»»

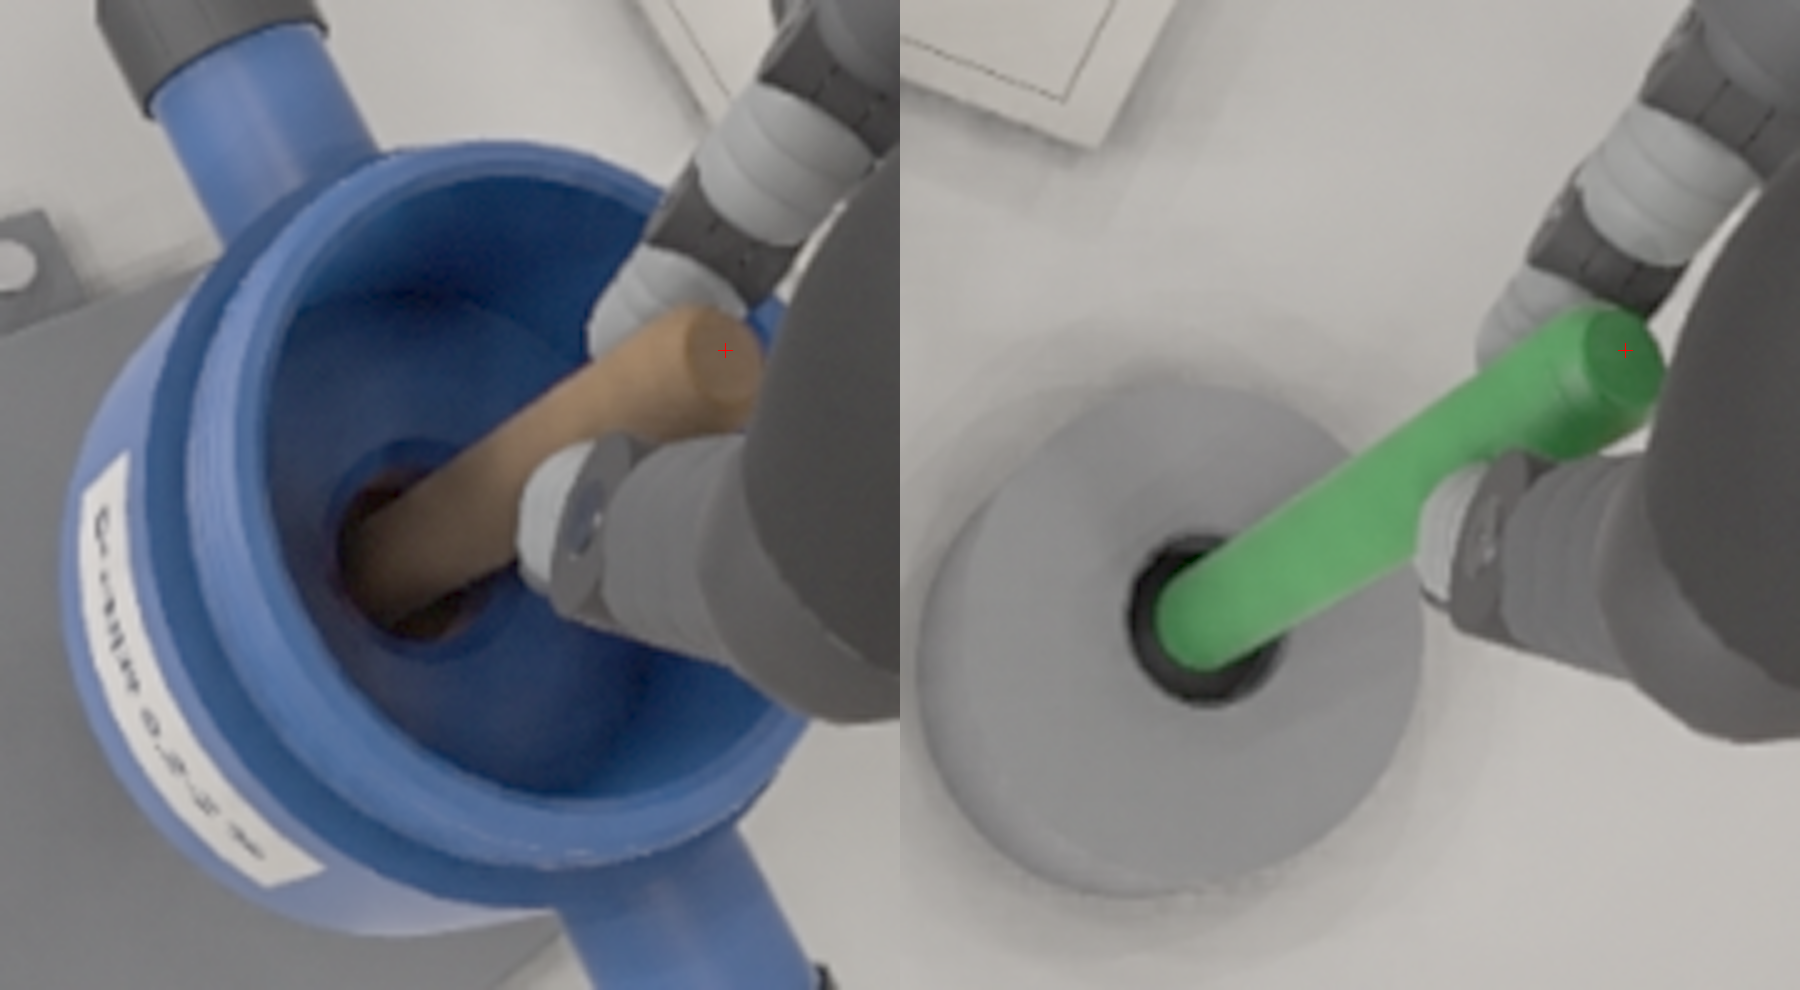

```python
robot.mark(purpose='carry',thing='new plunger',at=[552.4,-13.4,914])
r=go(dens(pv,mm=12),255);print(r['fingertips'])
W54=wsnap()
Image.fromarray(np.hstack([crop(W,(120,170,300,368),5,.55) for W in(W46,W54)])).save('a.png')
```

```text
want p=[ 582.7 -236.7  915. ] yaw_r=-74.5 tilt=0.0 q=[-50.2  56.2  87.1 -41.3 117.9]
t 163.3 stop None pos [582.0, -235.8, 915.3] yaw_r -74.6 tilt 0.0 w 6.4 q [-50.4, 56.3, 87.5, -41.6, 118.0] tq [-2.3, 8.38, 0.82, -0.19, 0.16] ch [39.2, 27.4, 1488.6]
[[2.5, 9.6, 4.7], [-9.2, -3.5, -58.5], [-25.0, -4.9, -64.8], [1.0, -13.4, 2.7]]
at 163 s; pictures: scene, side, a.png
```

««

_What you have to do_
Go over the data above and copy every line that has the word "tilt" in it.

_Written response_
want p=[ 582.7 -236.7  915. ] yaw_r=-74.5 tilt=0.0 q=[-50.2  56.2  87.1 -41.3 117.9]
t 163.3 stop None pos [582.0, -235.8, 915.3] yaw_r -74.6 tilt 0.0 w 6.4 q [-50.4, 56.3, 87.5, -41.6, 118.0] tq [-2.3, 8.38, 0.82, -0.19, 0.16] ch [39.2, 27.4, 1488.6]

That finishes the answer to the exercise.